He stopped, for even his habitually veiled eyes could not miss the look of consternation on Marion’s face.

“Why––I thought––” he began uncertainly. “Of course, if you don’t want to go––”

The oiled rag dropped from his hand. His descent 122 from elation (he had planned a little surprise) to dejection and chagrin was a tumble that touched Marion’s commiseration and disarmed her. She did not want to go camping; she did not want to leave the Park for even a day, an hour; she did not want to miss any opportunity to see Haig. More than ever now was she determined to solve his mystery. So Huntingdon’s “surprise” was a greater shock to her than he, simple man, could possibly have foreseen or perceived. But even if she had not been moved by his rather ludicrous disappointment she would not have dared to refuse acquiescence in his programme. She had indeed expressed an ardent––oh, too ardent!––desire to go camping, and any explanation she could think of on the instant would have led her into regions where she could not trust herself.

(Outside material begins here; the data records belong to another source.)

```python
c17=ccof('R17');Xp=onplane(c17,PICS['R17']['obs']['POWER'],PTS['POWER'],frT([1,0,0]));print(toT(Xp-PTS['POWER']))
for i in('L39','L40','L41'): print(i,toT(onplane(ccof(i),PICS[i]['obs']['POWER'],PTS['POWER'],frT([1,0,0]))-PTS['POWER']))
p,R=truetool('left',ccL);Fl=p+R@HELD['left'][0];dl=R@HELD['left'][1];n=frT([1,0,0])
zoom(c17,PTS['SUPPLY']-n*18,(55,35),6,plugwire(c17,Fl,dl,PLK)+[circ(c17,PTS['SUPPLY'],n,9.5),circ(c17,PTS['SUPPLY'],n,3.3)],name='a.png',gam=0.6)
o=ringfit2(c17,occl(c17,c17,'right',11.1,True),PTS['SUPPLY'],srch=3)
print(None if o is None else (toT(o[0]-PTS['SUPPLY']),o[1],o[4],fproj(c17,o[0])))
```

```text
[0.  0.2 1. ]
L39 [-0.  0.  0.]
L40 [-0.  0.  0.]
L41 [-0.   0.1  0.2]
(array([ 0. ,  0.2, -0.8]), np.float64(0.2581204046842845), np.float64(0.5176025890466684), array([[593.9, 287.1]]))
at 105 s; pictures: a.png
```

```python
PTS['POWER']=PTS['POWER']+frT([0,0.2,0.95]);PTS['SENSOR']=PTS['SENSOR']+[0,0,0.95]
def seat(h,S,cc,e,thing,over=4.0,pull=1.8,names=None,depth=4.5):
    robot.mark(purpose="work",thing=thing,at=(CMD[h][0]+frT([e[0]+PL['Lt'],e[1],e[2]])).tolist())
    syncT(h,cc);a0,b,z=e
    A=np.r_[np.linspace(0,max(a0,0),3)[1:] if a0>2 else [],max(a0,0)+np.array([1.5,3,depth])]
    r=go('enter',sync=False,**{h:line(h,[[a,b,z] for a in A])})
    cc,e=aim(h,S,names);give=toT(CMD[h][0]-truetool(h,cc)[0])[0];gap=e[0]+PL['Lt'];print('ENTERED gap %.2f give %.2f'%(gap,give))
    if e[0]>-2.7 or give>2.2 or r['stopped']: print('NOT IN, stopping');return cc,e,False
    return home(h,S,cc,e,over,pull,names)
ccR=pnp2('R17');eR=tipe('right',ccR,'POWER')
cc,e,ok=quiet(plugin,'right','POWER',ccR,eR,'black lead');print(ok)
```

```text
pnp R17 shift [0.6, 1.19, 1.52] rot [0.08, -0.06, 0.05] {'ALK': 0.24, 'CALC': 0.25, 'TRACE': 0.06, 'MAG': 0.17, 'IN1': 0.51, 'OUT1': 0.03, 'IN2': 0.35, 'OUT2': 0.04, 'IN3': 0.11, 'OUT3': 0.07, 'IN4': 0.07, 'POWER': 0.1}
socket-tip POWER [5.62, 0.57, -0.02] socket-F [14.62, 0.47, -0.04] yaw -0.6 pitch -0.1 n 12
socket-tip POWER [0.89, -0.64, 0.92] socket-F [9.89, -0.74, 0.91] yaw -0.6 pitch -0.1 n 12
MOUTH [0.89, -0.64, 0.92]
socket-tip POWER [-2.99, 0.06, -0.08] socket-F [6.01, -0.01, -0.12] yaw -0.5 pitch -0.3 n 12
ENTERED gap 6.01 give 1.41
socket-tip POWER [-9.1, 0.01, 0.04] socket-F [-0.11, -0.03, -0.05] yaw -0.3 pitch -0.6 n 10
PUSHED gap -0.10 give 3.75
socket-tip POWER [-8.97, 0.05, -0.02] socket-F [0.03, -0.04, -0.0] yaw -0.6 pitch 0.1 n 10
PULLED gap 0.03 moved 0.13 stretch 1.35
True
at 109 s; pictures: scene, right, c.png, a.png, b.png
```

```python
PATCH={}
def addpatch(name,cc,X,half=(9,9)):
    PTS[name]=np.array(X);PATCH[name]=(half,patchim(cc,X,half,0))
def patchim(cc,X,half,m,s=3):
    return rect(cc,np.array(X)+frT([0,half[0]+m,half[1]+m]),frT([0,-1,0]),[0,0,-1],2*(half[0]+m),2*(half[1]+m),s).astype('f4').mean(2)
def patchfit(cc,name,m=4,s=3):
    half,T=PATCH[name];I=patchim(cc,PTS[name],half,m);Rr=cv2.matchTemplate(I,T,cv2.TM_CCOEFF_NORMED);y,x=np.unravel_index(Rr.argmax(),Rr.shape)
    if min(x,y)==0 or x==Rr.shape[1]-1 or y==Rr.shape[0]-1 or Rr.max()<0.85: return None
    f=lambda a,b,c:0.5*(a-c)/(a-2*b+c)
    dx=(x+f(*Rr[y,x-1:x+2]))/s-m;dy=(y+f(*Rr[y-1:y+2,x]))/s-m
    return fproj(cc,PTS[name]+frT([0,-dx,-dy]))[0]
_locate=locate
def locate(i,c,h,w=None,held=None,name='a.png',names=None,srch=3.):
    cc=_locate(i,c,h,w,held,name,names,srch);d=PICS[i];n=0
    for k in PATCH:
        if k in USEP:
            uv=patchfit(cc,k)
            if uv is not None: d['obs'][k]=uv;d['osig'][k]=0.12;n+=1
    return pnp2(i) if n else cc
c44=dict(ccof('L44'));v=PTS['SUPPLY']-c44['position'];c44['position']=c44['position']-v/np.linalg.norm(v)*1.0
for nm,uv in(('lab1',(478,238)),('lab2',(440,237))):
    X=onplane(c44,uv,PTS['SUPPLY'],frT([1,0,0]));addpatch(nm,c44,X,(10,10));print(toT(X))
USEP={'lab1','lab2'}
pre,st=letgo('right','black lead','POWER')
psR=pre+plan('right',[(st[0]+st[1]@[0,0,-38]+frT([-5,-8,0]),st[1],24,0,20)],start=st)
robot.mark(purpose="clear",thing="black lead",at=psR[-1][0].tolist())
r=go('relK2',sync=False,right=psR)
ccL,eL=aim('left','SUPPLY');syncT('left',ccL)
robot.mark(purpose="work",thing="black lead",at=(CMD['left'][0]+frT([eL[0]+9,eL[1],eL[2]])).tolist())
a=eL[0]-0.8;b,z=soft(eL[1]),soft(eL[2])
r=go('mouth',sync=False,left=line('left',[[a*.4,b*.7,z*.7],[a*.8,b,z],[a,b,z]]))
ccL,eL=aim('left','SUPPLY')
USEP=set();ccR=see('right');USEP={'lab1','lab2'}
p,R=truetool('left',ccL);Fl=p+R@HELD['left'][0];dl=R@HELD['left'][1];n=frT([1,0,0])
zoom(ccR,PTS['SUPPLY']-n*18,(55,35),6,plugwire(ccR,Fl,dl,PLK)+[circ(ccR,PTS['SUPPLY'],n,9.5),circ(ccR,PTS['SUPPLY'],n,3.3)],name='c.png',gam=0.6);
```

“Indeed, I want to go!” she cried quickly, though there was a big lump in her throat. “You took me by surprise, that’s all.”

“I should say so!” said Claire. “Think you’re smart, don’t you? We might have been all dressed for it if you’d only told us. When do we start, Big Boss?”

Huntington recovered his good spirits quickly, assured that he had succeeded after all.

“I thought we’d ride to Ely’s to-day, sleep there to-night, and make Mount Avalanche to-morrow evening.”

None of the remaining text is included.